Open Access: This article is an open-access article that was selected by an in-house editor and fully peer-reviewed by external reviewers. It is distributed in accordance with the Creative Commons Attribution NonCommercial (CC BY-NC 4.0) license, which permits others to distribute, remix, adapt, build upon this work non-commercially, and license their derivative works on different terms, provided the original work is properly cited and the use is non-commercial. See: https://creativecommons.org/Licenses/by-nc/4.0/
Corresponding author: Zhong-Jie Hu, MD, Chief Physician, Professor, Senior Researcher, Senior Scientist, Department of Liver Disease Center, Beijing You’an Hospital, Capital Medical University, No. 8 Xitoutiao outside You’anmen, Fengtai District, Beijing 100069, China. yfcyt@139.com
Received: June 4, 2025
Revised: July 9, 2025
Accepted: September 19, 2025
Published online: October 27, 2025
Processing time: 147 Days and 4.8 Hours
Core Tip

Core Tip: Refractory ascites reflects proximal tubular sodium retention and frequent diuretic resistance in cirrhosis.
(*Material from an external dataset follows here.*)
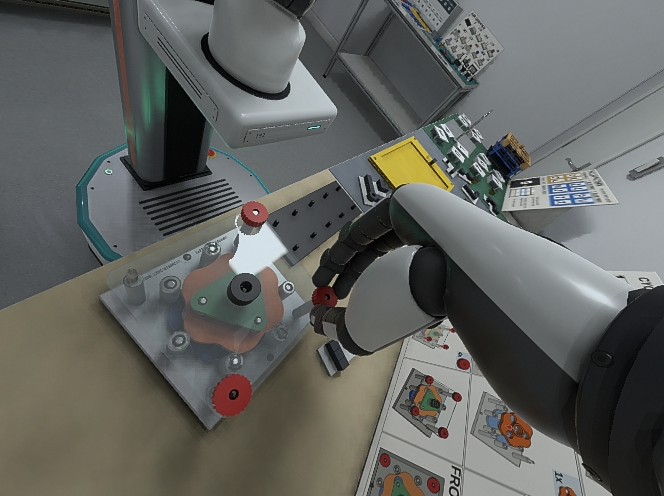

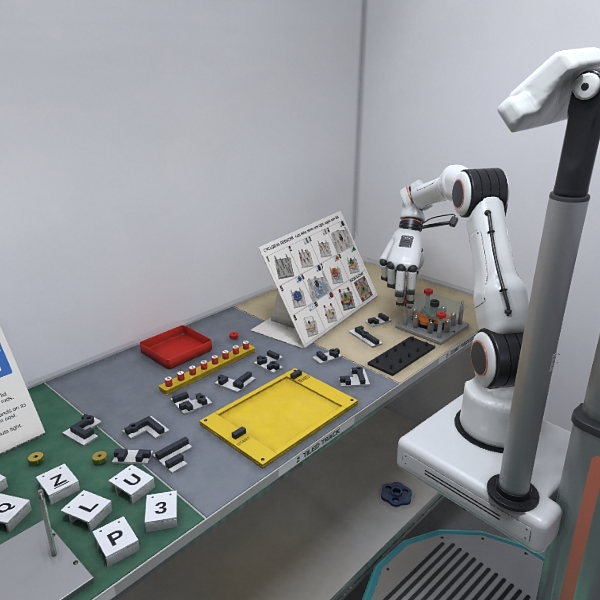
We present a multicenter randomized protocol testing empagliflozin, a sodium-glucose co-transporter 2 inhibitor that promotes proximal tubular natriuresis without renin-angiotensin-aldosterone system stimulation, for refractory cirrhotic ascites. The trial compares empagliflozin plus standard care versus standard care over 14 days. Primary endpoint is change in fractional excretion of sodium; secondary outcomes include 24-hour urinary sodium, urine volume, ascites by ultrasound, body weight, and prespecified clinical safety parameters.